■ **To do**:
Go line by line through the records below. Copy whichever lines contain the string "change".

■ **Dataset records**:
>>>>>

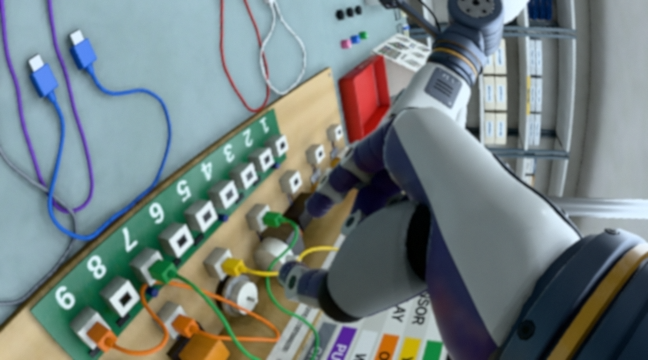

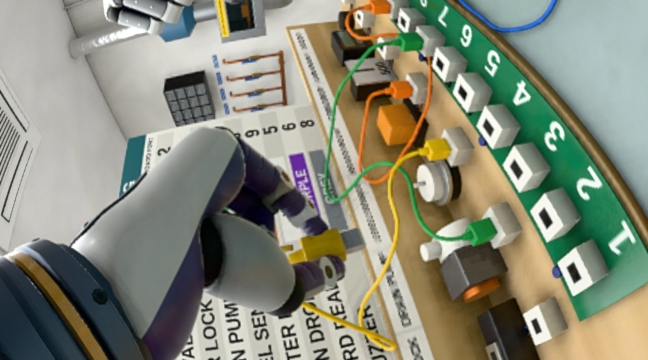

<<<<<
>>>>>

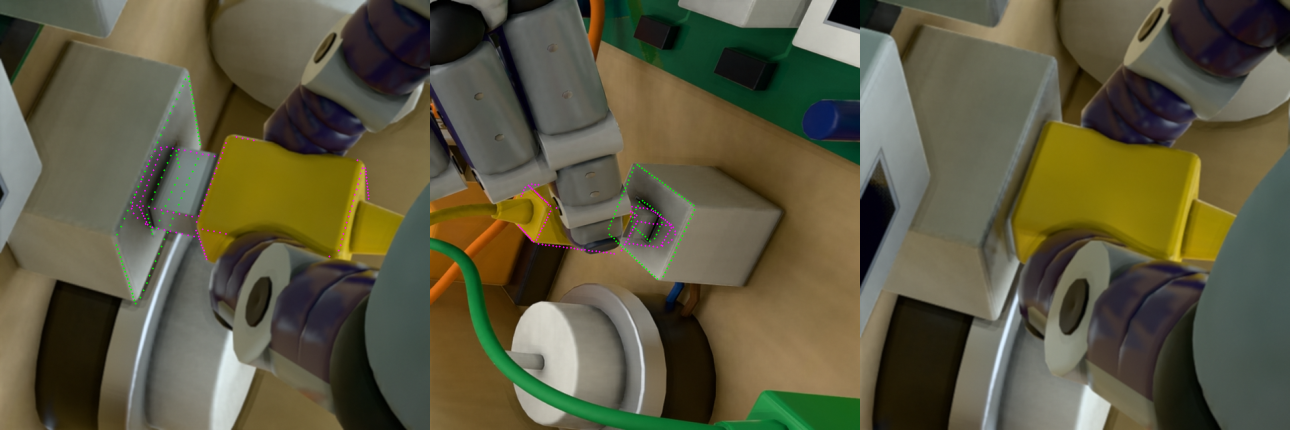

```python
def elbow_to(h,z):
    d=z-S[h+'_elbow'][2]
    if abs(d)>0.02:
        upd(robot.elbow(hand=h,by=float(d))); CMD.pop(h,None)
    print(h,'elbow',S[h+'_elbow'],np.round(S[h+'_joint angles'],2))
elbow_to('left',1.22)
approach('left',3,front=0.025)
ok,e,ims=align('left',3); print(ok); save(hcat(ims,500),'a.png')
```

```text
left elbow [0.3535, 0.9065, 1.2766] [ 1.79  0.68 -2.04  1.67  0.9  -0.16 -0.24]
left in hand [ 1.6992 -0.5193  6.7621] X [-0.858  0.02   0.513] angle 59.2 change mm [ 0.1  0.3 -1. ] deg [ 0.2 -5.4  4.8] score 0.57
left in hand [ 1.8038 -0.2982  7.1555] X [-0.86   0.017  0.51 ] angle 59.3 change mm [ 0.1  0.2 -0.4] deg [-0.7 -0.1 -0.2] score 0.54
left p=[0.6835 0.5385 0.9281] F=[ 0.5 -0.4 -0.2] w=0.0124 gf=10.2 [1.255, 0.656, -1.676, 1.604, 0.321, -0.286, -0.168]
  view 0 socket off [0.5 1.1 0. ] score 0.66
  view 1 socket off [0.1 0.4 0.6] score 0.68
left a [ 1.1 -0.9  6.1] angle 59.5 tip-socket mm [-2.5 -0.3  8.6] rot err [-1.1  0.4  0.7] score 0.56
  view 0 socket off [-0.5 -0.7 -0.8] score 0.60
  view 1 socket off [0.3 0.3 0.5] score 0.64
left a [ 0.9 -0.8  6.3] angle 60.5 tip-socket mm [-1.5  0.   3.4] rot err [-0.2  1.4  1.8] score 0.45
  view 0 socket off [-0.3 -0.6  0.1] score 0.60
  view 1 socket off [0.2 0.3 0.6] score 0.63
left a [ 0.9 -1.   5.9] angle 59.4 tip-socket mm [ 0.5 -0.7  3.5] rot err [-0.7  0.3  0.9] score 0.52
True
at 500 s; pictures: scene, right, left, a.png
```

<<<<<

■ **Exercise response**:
left in hand [ 1.6992 -0.5193  6.7621] X [-0.858  0.02   0.513] angle 59.2 change mm [ 0.1  0.3 -1. ] deg [ 0.2 -5.4  4.8] score 0.57
left in hand [ 1.8038 -0.2982  7.1555] X [-0.86   0.017  0.51 ] angle 59.3 change mm [ 0.1  0.2 -0.4] deg [-0.7 -0.1 -0.2] score 0.54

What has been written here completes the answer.